Подполковник закончил читать и вопросительно посмотрел на начальника политотдела, думая, по-видимому, что тот задаст вопрос. Но вопросов не последовало, только Брежнев сказал:
— Оставьте свой отчет нам. Садитесь. Прошу товарищей, которые будут выступать, говорить поживее, поменьше заглядывайте в свои памятки. То, что вы написали, останется у нас, а вы дополняйте написанное интересными примерами.
Слушая выступавших политработников, Уральцев поражался обилию форм партийно-политической работы и думал: «Правильно сделал политотдел армии, решив обобщить опыт».
Особенно ему понравилось выступление заместителя начальника политотдела 107-й бригады майора Копенкина. Он так живо рассказывал о том, как работают политработники на горе Колдун, что Уральцеву захотелось побывать в этой бригаде и увидеть жизнь десантников на самом левом фланге Отечественной войны.
После окончания совещания Уральцев подошел к Копенкину и познакомился. Майор был худ, с преждевременными морщинами на лбу и около губ. На бледном лице усталость. Но его голубые глаза смотрели с веселым любопытством, а на обветренных губах постоянно теплилась доброжелательная и в то же время стеснительная улыбка.
— Хотите к нам? Милости просим. Ночью приходите в порт.

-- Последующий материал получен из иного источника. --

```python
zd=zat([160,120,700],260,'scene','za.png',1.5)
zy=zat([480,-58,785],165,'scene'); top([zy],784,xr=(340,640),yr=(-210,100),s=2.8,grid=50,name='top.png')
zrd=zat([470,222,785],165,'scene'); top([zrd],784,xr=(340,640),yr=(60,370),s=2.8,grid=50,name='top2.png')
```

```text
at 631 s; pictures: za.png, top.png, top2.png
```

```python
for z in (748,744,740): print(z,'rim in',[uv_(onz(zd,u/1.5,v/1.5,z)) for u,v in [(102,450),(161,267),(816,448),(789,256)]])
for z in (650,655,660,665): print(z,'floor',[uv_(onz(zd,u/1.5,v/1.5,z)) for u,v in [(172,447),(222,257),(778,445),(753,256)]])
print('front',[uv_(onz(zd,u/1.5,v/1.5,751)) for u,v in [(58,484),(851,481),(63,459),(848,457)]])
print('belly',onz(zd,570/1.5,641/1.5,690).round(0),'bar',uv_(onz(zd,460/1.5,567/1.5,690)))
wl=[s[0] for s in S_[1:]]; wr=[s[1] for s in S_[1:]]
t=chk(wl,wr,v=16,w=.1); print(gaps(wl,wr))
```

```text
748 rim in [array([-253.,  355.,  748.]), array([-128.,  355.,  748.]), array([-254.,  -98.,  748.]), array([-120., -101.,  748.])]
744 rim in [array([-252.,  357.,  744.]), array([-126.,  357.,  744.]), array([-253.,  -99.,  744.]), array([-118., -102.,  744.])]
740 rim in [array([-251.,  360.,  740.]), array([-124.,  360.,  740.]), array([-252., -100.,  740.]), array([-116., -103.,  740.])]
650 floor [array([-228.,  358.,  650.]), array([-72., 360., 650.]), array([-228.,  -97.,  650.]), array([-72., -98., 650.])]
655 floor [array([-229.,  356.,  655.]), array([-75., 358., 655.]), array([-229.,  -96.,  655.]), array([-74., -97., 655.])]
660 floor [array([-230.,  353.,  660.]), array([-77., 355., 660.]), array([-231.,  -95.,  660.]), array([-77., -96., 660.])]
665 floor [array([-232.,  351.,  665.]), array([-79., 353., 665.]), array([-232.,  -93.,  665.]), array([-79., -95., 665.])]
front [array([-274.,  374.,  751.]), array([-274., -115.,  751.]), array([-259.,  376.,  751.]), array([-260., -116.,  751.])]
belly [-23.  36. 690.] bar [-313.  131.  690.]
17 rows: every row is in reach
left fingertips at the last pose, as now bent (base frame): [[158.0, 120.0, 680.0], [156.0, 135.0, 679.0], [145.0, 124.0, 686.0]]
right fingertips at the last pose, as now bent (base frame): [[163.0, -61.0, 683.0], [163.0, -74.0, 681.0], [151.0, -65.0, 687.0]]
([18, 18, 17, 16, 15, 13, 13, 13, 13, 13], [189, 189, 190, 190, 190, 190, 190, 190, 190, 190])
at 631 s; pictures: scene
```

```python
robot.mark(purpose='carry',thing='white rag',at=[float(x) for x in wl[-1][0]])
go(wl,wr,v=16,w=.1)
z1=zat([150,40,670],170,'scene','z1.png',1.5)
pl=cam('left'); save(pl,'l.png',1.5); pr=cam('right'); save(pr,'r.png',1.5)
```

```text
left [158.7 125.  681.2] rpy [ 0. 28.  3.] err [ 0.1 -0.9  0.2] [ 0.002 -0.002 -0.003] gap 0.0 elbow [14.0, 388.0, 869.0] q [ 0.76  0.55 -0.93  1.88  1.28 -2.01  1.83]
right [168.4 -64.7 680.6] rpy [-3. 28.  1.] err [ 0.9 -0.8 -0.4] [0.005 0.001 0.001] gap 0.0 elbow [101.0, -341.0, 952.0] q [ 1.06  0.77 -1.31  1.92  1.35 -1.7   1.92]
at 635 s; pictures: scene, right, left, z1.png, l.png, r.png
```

Когда стемнело, Уральцев пришел в порт.
Здесь он не был с памятной февральской ночи, когда рота разведчиков грузилась на сторожевой катер. Ему вспомнилось, что командир катера был другом Николая Глушецкого. «Если мне не изменяет память, его фамилия Новосельцев. Вернусь с Малой — постараюсь увидеться с ним», — подумал Уральцев.
Через полчаса Уральцев сидел в мотоботе.
Такого боевого корабля он еще не видел, но знал, что эти железные плоскодонные корабли, рожденные изобретательными волжскими мастерами-судостроителями во время битвы за Сталинград, черноморские моряки сначала невзлюбили и презрительно называли их корытами, лаптями и с неохотой шли служить на них. Однако за месяцы боев на Малой земле эти тихоходные суда с не очень сильным мотором и грузоподъемностью не более шести тонн доставляли на плацдарм грузы, необходимые десантникам. Отважным мотоботчикам не страшны были штормы, бомбежки, артиллерийские обстрелы, налеты вражеских торпедных катеров. Во флотской газете Уральцев читал корреспонденции о подвигах мотоботчиков, и самому хотелось познакомиться с ними поближе.